Custom Class-Based Event Terms#

You can create custom event terms using classes instead of functions. This is useful for event terms that need to maintain state or perform initialization logic:

class RandomizeTerrainFriction:
    """Custom event term that randomizes terrain friction."""

    def __init__(self, cfg, env):
        # Find the terrain geom index during initialization
        self._terrain_idx = None
        for idx, geom in enumerate(env.scene.spec.geoms):
            if geom.name == "terrain":
                self._terrain_idx = idx

        if self._terrain_idx is None:
            raise ValueError("Terrain geom not found in the model.")

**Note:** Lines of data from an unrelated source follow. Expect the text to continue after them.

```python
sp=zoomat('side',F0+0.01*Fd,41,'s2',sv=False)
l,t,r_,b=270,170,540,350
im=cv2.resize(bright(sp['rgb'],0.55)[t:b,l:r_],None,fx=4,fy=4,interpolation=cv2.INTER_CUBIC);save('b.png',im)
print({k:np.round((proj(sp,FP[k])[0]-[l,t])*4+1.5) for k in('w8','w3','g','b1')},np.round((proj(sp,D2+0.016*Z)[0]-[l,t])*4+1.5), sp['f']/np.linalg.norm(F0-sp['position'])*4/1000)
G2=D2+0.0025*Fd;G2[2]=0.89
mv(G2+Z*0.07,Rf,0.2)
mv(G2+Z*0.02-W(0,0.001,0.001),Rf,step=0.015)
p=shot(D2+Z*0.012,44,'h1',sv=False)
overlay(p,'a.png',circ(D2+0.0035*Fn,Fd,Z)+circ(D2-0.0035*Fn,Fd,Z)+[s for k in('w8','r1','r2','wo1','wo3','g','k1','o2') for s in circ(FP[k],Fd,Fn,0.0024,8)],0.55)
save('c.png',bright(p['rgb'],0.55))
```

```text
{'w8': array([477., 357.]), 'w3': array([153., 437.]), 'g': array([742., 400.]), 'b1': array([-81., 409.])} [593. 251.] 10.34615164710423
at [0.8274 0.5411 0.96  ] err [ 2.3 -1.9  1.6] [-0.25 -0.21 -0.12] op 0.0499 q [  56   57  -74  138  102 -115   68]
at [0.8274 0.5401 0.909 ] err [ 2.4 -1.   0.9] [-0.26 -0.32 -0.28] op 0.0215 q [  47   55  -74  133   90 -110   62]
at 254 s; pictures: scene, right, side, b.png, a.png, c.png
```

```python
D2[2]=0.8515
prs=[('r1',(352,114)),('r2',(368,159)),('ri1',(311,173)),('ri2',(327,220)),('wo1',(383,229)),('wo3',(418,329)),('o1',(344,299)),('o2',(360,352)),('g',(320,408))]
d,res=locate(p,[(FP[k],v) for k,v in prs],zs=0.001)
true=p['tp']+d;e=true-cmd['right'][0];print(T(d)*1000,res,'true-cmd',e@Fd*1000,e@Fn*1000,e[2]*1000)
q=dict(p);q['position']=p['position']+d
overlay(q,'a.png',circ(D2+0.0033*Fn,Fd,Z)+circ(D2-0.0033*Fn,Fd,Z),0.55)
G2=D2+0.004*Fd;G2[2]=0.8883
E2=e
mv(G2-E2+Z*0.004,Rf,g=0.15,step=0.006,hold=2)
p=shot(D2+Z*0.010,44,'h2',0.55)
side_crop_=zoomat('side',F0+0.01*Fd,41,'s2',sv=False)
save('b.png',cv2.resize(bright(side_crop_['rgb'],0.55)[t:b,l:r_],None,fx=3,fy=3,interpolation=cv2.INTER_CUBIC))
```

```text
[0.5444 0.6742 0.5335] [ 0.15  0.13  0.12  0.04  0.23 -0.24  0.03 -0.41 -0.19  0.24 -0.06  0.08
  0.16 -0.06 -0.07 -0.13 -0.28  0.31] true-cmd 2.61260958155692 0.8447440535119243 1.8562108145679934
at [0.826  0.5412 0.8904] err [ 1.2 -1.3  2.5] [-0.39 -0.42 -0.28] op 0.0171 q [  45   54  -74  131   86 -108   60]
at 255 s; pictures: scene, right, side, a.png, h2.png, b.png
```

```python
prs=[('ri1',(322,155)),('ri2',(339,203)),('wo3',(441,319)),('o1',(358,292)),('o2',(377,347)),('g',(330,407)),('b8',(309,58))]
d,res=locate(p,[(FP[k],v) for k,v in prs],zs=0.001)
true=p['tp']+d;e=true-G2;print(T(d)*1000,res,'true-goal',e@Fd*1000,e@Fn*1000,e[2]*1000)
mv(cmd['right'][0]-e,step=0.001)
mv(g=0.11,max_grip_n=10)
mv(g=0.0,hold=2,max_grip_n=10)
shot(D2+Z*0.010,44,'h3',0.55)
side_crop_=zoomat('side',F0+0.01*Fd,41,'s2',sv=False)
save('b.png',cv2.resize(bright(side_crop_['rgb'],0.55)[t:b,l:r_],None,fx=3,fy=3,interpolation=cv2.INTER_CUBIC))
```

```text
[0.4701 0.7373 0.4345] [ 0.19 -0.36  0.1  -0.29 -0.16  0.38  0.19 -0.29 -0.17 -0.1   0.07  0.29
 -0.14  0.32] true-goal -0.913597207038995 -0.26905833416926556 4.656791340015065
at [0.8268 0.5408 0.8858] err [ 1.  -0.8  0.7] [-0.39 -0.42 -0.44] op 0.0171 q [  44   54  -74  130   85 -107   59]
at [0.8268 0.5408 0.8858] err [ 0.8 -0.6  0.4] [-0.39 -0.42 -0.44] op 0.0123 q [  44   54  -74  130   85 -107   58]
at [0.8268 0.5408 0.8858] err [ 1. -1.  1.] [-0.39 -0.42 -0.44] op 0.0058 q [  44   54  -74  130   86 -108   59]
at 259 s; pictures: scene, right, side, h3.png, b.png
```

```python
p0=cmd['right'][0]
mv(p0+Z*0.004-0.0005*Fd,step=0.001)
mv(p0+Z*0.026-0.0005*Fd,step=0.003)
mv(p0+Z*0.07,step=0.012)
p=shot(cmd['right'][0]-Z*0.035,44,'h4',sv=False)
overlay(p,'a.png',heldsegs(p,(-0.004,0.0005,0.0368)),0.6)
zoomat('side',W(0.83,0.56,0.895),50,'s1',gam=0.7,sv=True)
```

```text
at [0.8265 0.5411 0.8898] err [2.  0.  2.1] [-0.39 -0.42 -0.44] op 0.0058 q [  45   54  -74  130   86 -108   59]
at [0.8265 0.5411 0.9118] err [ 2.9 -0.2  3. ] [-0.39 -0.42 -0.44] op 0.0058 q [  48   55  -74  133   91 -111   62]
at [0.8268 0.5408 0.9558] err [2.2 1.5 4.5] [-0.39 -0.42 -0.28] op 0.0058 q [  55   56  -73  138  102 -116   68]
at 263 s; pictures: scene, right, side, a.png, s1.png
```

    def __call__(self, env, env_ids, ranges):
        """Called each time the event is triggered."""
        from mjlab.utils.math import sample_uniform
        env.sim.model.geom_friction[env_ids, self._terrain_idx, 0] = sample_uniform(
            ranges[0], ranges[1], len(env_ids), env.device
        )


# Use the custom class in your environment config
terrain_friction: EventTerm = term(
    EventTerm,
    mode="reset",
    func=RandomizeTerrainFriction,
    domain_randomization=True,
    params={"field": "geom_friction", "ranges": (0.3, 1.2)},
)

Migrating from Isaac Lab#

Isaac Lab exposes explicit friction combination modes (multiply, average, min, max). MuJoCo instead uses priority-based selection: if one contacting geom has higher priority, its friction is used; otherwise the element-wise maximum is used. See the MuJoCo contact documentation for details.